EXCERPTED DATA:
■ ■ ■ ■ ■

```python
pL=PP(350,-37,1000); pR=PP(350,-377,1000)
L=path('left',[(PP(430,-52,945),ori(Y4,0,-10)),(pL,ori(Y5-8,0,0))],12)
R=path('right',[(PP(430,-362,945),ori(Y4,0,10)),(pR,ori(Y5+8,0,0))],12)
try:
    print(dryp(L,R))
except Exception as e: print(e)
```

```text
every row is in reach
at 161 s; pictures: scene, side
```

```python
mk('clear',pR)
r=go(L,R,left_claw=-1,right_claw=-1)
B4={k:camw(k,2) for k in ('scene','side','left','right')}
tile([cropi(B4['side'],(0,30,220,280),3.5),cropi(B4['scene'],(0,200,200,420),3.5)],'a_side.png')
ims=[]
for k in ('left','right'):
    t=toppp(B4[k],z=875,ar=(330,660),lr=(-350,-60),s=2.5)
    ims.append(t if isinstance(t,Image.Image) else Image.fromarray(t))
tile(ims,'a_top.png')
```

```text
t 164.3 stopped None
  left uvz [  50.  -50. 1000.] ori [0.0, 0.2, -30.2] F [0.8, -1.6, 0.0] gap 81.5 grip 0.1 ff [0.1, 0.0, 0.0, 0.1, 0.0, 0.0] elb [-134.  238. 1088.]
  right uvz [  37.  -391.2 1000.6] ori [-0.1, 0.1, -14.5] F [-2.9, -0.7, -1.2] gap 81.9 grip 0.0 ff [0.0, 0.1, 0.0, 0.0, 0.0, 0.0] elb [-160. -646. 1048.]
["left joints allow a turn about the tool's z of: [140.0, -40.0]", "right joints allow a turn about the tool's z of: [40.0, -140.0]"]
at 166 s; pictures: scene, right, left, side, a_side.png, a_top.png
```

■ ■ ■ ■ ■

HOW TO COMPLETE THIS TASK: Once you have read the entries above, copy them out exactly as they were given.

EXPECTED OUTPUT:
```python
pL=PP(350,-37,1000); pR=PP(350,-377,1000)
L=path('left',[(PP(430,-52,945),ori(Y4,0,-10)),(pL,ori(Y5-8,0,0))],12)
R=path('right',[(PP(430,-362,945),ori(Y4,0,10)),(pR,ori(Y5+8,0,0))],12)
try:
    print(dryp(L,R))
except Exception as e: print(e)
```

```text
every row is in reach
at 161 s; pictures: scene, side
```

```python
mk('clear',pR)
r=go(L,R,left_claw=-1,right_claw=-1)
B4={k:camw(k,2) for k in ('scene','side','left','right')}
tile([cropi(B4['side'],(0,30,220,280),3.5),cropi(B4['scene'],(0,200,200,420),3.5)],'a_side.png')
ims=[]
for k in ('left','right'):
    t=toppp(B4[k],z=875,ar=(330,660),lr=(-350,-60),s=2.5)
    ims.append(t if isinstance(t,Image.Image) else Image.fromarray(t))
tile(ims,'a_top.png')
```

```text
t 164.3 stopped None
  left uvz [  50.  -50. 1000.] ori [0.0, 0.2, -30.2] F [0.8, -1.6, 0.0] gap 81.5 grip 0.1 ff [0.1, 0.0, 0.0, 0.1, 0.0, 0.0] elb [-134.  238. 1088.]
  right uvz [  37.  -391.2 1000.6] ori [-0.1, 0.1, -14.5] F [-2.9, -0.7, -1.2] gap 81.9 grip 0.0 ff [0.0, 0.1, 0.0, 0.0, 0.0, 0.0] elb [-160. -646. 1048.]
["left joints allow a turn about the tool's z of: [140.0, -40.0]", "right joints allow a turn about the tool's z of: [40.0, -140.0]"]
at 166 s; pictures: scene, right, left, side, a_side.png, a_top.png
```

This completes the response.